While Maas’ spicy vocabulary shifts from thunderstorm euphemisms and “shattering” synonyms to steamier anatomical descriptions in her later books, the popularised “fairy porn” descriptor of the series is misleading to some readers and off-putting to others.

Finch said: “The term itself is quite a statement: it gets people talking. But these books aren’t fairy porn. They’re just books written with a different kind of reader in mind.
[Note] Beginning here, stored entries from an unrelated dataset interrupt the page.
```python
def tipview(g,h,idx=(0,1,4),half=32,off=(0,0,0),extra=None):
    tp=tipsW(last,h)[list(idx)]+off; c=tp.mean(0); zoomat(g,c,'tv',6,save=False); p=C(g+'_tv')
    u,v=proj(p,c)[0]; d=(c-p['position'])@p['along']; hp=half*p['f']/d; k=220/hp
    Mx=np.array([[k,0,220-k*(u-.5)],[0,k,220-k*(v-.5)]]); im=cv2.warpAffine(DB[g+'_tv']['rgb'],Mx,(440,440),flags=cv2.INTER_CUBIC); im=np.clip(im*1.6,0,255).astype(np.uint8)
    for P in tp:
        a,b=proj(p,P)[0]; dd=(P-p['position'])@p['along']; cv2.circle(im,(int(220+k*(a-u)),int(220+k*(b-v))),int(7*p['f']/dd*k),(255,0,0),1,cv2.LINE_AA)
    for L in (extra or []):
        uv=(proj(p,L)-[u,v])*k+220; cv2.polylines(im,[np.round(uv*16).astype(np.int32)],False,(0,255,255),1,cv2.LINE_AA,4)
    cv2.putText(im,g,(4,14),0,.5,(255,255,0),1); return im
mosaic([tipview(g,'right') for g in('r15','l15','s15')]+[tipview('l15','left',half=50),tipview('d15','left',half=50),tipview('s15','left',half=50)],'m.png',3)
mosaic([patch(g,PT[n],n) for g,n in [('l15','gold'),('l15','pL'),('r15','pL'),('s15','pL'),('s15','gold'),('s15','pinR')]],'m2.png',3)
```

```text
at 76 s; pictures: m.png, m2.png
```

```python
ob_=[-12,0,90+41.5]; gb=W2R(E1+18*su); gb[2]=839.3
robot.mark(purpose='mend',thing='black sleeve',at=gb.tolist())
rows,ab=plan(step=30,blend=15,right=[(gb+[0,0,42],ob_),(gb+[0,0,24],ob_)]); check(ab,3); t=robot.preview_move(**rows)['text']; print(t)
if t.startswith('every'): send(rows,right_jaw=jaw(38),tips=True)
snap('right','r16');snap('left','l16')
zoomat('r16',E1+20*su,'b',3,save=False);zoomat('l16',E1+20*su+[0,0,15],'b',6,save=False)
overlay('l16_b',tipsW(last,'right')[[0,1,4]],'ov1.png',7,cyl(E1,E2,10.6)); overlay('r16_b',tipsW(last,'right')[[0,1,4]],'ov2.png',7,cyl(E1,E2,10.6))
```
“If you think about what porn actually is and, generally speaking, how much of a male audience it has, and then you compare that with what they’re classifying as the female equivalent, it’s just insane.”

@loislanea

#stitch with @You Can Sit With Us Spicy books mean different things to different people but if someone asks for smut, do not recommend ACOTAR. #spicystats #spicybooktokerproblems #acotarseries

♬ original sound – LoisLanea on YT & IG

Despite the vast offerings of public libraries, especially the ease and discretion of their digital and online services, many Londoners are still not taking full advantage of them.

Three in ten adults in London said they visited a public library in person last year, and less than one in five accessed digital library services, according to the ​​​​Department of Digital, Culture, Media and Sport’s 2023/24 survey. 

Finch said: “For the romantasy girlies, there’s so much accessible now on platforms like Kindle Unlimited and Wattpad, or borrowing it from the library, you can inhale books in a way you couldn’t before.

“I for one would be broke if I actually bought all the copies of the books these people are reading.”

However, Finch explained that buying the physical copies of your favourite series is still very common for romantasy readers who become so obsessed with their favourite characters they will buy 15 different copies of the same book.

A crucial part of a romantasy best seller is having it as a series, not a standalone.

Finch said: “It helps that when people had time during COVID to really invest in reading, the first three ACOTAR books were a completed series and immediately bingeable.

“The popularity of the genre is also so entwined with women wanting to see a glamorised version of what it could be like to be in a relationship with someone who is actually incredibly good to you, where you have mind-blowing sex, and it’s always your feelings first.”